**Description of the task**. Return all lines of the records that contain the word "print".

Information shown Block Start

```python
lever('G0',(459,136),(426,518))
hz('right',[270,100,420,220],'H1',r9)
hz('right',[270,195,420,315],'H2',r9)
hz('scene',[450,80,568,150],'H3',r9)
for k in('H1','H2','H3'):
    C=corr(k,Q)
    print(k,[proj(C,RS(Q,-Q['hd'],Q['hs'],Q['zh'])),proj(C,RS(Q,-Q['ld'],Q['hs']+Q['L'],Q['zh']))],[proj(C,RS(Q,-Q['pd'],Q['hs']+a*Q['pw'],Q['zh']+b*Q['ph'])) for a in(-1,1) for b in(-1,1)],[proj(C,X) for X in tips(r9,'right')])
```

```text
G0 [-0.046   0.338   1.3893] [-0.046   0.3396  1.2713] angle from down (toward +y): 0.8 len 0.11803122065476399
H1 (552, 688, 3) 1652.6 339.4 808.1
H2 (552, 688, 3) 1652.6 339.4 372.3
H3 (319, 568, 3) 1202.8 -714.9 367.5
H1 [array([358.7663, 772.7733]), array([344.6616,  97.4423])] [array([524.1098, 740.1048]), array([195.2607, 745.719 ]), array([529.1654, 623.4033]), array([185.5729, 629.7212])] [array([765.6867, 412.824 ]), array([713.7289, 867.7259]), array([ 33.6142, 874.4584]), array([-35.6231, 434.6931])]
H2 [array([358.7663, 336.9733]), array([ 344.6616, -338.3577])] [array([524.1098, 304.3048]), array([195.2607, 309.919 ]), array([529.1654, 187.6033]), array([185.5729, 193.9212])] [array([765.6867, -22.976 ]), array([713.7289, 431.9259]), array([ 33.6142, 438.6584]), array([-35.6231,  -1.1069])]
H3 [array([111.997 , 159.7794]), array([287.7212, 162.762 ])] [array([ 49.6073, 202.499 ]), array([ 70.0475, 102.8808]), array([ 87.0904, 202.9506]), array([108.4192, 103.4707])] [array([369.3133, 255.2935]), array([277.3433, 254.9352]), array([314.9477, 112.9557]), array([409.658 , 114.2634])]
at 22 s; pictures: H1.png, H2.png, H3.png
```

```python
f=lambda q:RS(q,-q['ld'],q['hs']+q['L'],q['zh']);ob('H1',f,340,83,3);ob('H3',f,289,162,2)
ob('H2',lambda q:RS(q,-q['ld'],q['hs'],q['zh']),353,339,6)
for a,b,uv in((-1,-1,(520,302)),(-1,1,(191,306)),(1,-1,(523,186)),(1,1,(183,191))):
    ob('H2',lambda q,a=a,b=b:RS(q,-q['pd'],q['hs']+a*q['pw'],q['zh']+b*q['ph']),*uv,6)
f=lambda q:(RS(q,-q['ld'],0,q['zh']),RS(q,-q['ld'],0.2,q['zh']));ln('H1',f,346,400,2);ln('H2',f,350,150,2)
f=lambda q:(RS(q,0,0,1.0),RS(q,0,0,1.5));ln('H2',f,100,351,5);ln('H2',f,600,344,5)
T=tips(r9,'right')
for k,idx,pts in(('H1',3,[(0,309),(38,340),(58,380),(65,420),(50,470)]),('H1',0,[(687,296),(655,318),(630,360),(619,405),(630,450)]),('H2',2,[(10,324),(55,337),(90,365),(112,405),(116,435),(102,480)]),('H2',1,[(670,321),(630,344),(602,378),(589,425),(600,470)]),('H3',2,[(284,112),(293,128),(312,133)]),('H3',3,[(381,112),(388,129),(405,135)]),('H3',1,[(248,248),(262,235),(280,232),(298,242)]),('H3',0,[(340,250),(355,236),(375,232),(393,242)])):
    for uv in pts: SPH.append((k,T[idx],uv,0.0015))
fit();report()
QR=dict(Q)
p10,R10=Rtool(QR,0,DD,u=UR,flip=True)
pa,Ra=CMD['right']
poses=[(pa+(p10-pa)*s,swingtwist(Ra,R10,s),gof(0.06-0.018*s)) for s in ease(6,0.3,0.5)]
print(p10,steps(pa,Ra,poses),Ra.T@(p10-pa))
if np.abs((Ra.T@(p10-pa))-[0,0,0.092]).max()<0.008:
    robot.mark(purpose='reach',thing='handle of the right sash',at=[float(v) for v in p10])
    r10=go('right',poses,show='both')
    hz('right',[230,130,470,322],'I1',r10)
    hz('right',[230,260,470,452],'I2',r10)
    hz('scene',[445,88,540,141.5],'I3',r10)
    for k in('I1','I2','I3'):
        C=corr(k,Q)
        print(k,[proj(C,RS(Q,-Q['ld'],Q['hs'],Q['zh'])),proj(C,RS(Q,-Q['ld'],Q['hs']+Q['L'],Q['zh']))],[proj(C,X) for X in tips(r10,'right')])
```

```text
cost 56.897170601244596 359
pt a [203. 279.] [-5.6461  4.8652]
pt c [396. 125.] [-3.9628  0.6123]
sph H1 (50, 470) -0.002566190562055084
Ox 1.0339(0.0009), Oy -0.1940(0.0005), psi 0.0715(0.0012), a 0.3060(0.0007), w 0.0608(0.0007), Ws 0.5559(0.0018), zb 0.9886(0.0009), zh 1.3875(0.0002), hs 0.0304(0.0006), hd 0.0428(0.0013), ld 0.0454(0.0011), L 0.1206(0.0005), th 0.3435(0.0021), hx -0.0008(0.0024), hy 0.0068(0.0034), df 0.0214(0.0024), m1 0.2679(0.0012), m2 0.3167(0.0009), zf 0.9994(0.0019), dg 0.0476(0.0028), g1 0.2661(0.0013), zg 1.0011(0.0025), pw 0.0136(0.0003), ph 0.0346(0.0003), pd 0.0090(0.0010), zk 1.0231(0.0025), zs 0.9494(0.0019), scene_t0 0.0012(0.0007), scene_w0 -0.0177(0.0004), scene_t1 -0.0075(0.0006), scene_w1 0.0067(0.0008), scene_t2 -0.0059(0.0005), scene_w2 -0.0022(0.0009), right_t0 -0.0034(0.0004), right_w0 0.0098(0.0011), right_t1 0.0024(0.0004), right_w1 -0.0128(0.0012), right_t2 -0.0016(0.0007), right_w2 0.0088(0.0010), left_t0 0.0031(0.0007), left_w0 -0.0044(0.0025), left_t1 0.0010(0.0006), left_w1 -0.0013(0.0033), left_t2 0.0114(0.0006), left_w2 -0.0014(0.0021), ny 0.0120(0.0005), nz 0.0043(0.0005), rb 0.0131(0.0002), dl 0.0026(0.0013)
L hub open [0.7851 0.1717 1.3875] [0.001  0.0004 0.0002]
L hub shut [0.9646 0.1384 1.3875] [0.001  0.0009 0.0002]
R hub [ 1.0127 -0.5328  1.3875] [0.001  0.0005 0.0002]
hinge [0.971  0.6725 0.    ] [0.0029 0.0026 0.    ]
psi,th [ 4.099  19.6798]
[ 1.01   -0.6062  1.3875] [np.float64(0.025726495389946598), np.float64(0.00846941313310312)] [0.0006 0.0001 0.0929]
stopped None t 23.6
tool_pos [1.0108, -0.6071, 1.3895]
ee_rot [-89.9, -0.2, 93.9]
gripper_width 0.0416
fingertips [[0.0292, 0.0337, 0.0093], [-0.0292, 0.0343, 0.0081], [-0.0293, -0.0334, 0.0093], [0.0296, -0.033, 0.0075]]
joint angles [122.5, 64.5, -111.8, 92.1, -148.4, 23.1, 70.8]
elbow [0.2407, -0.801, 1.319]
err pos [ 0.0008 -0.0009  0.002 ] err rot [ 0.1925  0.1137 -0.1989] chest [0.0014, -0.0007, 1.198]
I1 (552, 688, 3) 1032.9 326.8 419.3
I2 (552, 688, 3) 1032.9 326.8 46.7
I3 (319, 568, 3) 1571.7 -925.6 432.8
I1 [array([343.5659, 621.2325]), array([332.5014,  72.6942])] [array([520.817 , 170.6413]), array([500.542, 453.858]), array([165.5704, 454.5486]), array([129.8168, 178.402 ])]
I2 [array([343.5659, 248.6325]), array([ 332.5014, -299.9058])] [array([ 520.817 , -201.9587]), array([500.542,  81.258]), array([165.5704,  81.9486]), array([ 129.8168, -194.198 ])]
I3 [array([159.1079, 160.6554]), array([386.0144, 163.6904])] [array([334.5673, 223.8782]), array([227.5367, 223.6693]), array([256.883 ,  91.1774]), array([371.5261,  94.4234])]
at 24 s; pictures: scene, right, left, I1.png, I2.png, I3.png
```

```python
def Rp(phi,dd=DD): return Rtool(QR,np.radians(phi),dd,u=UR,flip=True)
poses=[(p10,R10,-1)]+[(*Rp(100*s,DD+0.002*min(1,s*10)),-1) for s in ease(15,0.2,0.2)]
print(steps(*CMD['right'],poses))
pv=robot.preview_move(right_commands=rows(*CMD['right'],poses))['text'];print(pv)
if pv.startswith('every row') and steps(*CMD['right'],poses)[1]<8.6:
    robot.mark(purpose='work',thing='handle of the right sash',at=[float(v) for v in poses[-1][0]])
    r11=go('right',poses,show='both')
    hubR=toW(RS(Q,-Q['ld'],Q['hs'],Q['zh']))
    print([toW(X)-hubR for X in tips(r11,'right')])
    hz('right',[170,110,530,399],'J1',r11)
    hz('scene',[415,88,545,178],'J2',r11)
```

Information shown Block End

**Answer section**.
    print(k,[proj(C,RS(Q,-Q['hd'],Q['hs'],Q['zh'])),proj(C,RS(Q,-Q['ld'],Q['hs']+Q['L'],Q['zh']))],[proj(C,RS(Q,-Q['pd'],Q['hs']+a*Q['pw'],Q['zh']+b*Q['ph'])) for a in(-1,1) for b in(-1,1)],[proj(C,X) for X in tips(r9,'right')])
print(p10,steps(pa,Ra,poses),Ra.T@(p10-pa))
        print(k,[proj(C,RS(Q,-Q['ld'],Q['hs'],Q['zh'])),proj(C,RS(Q,-Q['ld'],Q['hs']+Q['L'],Q['zh']))],[proj(C,X) for X in tips(r10,'right')])
print(steps(*CMD['right'],poses))
pv=robot.preview_move(right_commands=rows(*CMD['right'],poses))['text'];print(pv)
    print([toW(X)-hubR for X in tips(r11,'right')])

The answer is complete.